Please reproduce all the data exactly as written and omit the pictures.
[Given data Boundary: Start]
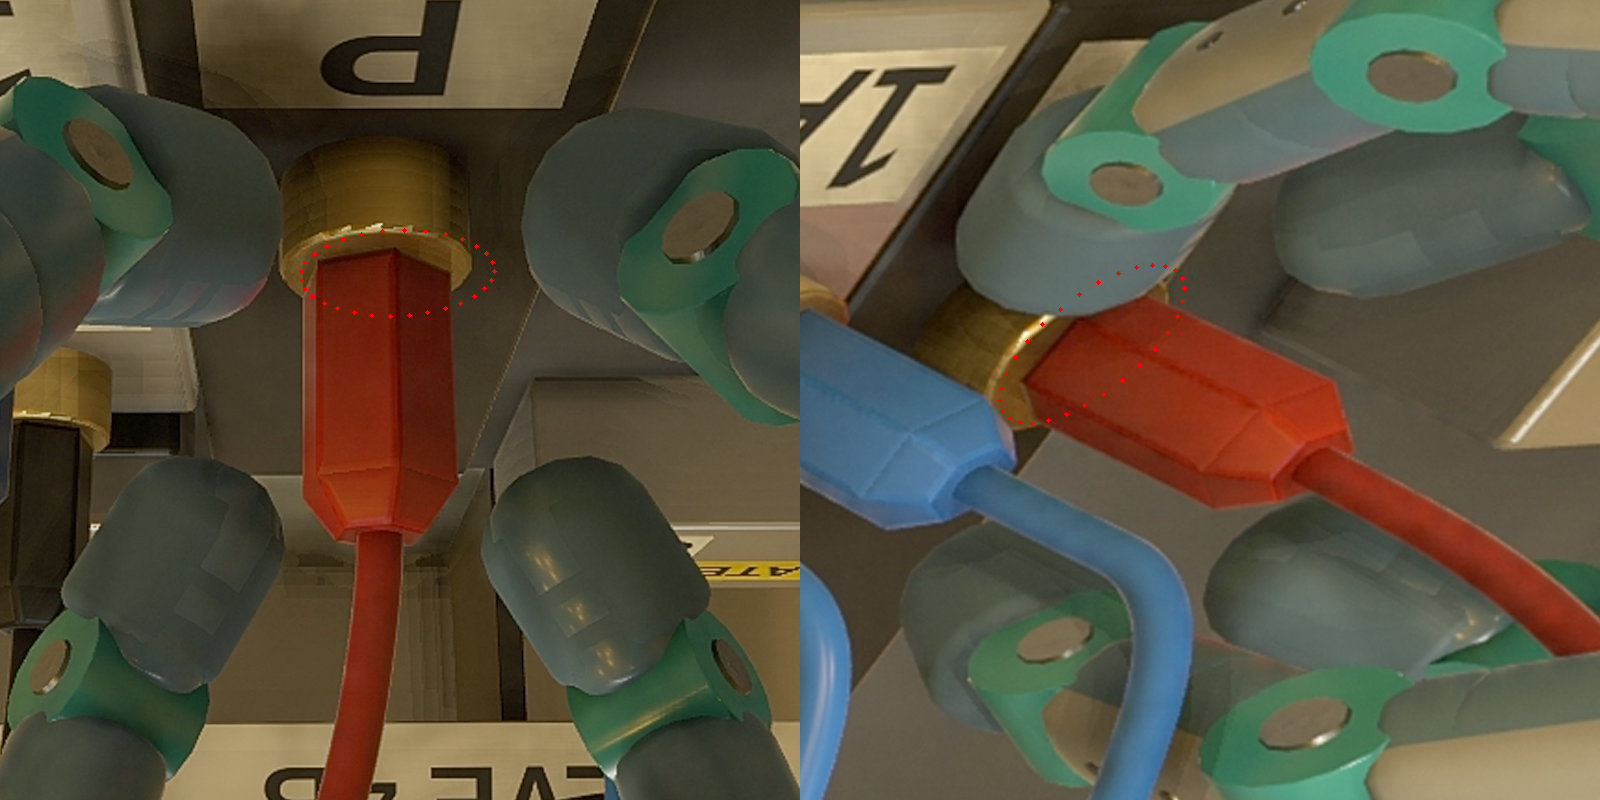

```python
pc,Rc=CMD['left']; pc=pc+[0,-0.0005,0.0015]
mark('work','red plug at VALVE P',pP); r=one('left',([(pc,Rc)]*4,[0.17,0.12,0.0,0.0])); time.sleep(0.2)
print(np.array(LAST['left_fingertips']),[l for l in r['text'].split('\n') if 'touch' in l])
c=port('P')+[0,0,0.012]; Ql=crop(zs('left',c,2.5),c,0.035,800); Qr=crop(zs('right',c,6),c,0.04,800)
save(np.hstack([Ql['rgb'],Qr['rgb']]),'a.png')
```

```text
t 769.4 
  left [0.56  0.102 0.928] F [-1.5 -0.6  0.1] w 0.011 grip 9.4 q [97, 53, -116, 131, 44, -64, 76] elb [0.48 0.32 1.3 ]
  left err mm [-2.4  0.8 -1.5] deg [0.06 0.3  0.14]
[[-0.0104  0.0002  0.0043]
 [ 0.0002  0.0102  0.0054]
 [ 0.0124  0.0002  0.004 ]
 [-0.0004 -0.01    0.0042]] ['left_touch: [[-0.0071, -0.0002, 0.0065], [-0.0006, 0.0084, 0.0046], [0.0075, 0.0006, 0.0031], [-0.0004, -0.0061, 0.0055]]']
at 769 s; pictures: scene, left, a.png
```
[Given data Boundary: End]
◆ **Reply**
```python
pc,Rc=CMD['left']; pc=pc+[0,-0.0005,0.0015]
mark('work','red plug at VALVE P',pP); r=one('left',([(pc,Rc)]*4,[0.17,0.12,0.0,0.0])); time.sleep(0.2)
print(np.array(LAST['left_fingertips']),[l for l in r['text'].split('\n') if 'touch' in l])
c=port('P')+[0,0,0.012]; Ql=crop(zs('left',c,2.5),c,0.035,800); Qr=crop(zs('right',c,6),c,0.04,800)
save(np.hstack([Ql['rgb'],Qr['rgb']]),'a.png')
```

```text
t 769.4 
  left [0.56  0.102 0.928] F [-1.5 -0.6  0.1] w 0.011 grip 9.4 q [97, 53, -116, 131, 44, -64, 76] elb [0.48 0.32 1.3 ]
  left err mm [-2.4  0.8 -1.5] deg [0.06 0.3  0.14]
[[-0.0104  0.0002  0.0043]
 [ 0.0002  0.0102  0.0054]
 [ 0.0124  0.0002  0.004 ]
 [-0.0004 -0.01    0.0042]] ['left_touch: [[-0.0071, -0.0002, 0.0065], [-0.0006, 0.0084, 0.0046], [0.0075, 0.0006, 0.0031], [-0.0004, -0.0061, 0.0055]]']
at 769 s; pictures: scene, left, a.png
```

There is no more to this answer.